Today, I am leaving Marseilles. It was a beautiful city with a foul smell. It was a glinting treasure overcome with rust. The Iles de Frioul were breathtaking and La plage de Saint Estève was a miracle. A small ice cream shop welcomed me to the island. Frioul smelled of fresh waffle cones, the air was sweet with salt. Atop the island was the old Hôpital Caroline and old Fort Ratonneau, both swarming with seagulls, watching over the beach. Two historic sites dominating the aquamarine sea, a sight of ancient Rome.
We ventured to La Plage de les Catalans after and it, too, was beautiful, yet simultaneously gimmicky and commercial.
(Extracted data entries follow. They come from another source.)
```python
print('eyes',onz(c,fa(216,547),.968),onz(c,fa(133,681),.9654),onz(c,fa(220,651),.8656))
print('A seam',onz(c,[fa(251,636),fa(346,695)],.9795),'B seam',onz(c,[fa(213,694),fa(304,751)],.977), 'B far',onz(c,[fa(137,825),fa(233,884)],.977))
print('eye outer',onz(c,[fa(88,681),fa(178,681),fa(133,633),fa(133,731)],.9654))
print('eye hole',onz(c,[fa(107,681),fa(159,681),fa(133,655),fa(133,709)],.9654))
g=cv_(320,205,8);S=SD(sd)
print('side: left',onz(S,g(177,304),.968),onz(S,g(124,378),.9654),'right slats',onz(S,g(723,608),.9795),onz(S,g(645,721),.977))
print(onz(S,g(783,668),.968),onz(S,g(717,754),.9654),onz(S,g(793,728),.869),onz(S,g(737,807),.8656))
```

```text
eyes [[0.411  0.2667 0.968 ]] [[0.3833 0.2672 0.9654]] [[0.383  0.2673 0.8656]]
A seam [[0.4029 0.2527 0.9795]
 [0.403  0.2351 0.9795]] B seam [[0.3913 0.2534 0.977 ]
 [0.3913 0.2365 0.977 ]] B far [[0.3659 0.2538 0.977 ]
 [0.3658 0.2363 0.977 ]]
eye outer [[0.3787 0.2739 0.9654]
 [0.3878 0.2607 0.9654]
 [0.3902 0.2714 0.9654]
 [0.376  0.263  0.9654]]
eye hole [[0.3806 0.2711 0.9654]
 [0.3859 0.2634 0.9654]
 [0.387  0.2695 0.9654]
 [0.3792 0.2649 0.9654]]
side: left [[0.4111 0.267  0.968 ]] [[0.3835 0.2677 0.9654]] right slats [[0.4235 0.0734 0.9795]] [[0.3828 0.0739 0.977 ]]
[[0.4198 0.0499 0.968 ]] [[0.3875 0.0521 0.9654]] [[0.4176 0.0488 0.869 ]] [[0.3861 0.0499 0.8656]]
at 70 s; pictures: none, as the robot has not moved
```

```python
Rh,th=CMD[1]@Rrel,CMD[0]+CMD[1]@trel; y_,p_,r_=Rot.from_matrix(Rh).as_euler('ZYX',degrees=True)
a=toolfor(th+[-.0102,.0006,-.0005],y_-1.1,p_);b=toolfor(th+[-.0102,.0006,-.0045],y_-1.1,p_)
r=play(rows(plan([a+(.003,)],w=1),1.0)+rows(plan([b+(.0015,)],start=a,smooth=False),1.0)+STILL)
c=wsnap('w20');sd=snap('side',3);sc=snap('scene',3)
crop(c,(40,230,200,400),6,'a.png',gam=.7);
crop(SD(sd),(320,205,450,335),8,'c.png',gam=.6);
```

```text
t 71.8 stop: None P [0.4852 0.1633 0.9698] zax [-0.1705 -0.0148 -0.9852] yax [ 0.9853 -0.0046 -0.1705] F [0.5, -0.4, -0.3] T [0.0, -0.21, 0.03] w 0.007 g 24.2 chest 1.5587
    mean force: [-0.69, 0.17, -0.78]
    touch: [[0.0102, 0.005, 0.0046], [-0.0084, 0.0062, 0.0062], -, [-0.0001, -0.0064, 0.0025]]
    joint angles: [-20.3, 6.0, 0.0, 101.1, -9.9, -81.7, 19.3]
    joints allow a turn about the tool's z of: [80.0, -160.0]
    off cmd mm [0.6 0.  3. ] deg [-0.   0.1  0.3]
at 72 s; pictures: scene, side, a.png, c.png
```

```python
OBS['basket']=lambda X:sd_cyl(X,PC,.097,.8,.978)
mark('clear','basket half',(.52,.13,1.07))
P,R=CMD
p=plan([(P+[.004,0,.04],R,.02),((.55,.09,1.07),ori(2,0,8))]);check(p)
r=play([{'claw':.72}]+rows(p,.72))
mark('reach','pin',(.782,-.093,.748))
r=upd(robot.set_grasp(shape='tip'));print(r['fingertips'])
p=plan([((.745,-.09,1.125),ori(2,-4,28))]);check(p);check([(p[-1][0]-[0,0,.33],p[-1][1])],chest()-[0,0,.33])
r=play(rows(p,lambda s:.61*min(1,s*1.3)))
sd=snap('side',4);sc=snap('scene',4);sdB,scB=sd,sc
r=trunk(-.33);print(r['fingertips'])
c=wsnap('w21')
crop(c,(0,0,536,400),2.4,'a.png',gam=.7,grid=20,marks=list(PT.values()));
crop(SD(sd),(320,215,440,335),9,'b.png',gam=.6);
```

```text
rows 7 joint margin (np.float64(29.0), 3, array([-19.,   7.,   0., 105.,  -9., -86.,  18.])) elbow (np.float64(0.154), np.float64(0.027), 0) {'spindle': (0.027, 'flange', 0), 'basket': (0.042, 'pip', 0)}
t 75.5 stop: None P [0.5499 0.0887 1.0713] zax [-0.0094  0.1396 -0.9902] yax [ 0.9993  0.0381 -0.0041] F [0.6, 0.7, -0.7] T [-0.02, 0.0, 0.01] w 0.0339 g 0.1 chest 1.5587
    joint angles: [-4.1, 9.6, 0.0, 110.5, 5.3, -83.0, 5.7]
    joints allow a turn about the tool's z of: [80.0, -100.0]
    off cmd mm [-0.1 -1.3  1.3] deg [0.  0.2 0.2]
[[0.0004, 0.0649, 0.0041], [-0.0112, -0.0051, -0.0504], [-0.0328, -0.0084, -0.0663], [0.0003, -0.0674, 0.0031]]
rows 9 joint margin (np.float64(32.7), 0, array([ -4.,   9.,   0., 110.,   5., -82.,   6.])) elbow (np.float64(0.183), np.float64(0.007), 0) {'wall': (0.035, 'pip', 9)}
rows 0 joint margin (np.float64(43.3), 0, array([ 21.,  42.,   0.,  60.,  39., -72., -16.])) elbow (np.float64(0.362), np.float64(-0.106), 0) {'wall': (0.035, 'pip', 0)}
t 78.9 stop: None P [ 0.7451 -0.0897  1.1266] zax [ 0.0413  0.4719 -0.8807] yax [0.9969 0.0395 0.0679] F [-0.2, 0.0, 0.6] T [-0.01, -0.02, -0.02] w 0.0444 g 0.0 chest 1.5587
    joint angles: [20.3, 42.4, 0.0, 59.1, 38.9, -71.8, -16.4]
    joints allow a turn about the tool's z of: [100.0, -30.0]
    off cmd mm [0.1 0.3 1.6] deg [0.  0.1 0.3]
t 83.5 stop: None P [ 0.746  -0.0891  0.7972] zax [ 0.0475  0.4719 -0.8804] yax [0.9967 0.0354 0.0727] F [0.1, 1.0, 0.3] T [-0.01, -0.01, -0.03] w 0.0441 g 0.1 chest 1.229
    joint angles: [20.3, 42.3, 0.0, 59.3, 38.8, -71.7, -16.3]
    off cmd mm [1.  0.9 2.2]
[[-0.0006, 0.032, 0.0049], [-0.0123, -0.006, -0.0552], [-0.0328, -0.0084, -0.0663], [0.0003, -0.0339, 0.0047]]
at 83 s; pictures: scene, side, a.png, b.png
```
The air hung heavy with burnt plastic and gasoline, but the swimming was phenomenal. The water was fresh and invigorating. There, I met a group of Finnish students smoking cigarettes.
I spent much of the afternoon glancing up from my book and mulling over whether they were speaking Russian or Portuguese.
I don’t have a good ear.
We wandered through the Vieux Port, and the smells of the fish market wafted all around us. Silver eels fell naturally into their mortal coils, and sardines gawked at me, their frozen eyes watching atop mounds of ice in five cent containers. The smells of a fish market will follow you across the world and are stubborn to change. Savon de Marseille was on sale at every stretch of the port, and the smells filled the peripheral streets and alleyways. The sharp tang of the fish market mingled with the warm earthy perfumes of santal, vetiver and lavender. Together, they swirled through the streets, sometimes clashing, sometimes merging to create the irreproducible aroma that creeps through every corner of Marseille, from les Calanques to Notre-Dame de la Garde — save the areas overrun with garbage near Saint Charles and the 3me arrondissement.
Much of the city was in disarray — civil unrest. The scent of the port climbed up to Notre-Dame de la Garde, marrying with the smells of the varnished wooden ships suspended from the cathedral’s ceiling in the central prayer room, a matrimony of salt and sanctity.
I met my cousin Mimi for dinner. I ordered oysters. I love oysters because they are unashamed in their scent and appearance; they belong to the ocean and have no qualms about it. You can find a million whole-world truths in an oyster. She told me that the church poses as a guardian to those traversing the seas, the sailors and fishermen. She told me that the church’s prayers are filled with calls for their safety and salvation.
On our last day, we returned to Frioul, but a violent purple flag waved at us, meaning it was interdit [forbidden] to swim. The lifeguard at the beach lamented that it was due to heavy pollution. There had been a great oil spill that night.
I found it curious because the water was crystal clear and the air was untainted.
Something angelic beckoned us, and we hiked up the island. At the top, we were completely isolated. Hundreds of seagulls squawked and circled above me, drowning out my senses and lowering my inhibitions. Their cries carried a tone of definite damnation. The smell of dirt and rocks kicked up at me as they fluffed their feathers in the dirt. Marseille is a city of smells — a shifting scent-scape that lingers in memory.
You won’t realize how deeply its fragrances have rooted you until one day they tug at you and pull you back.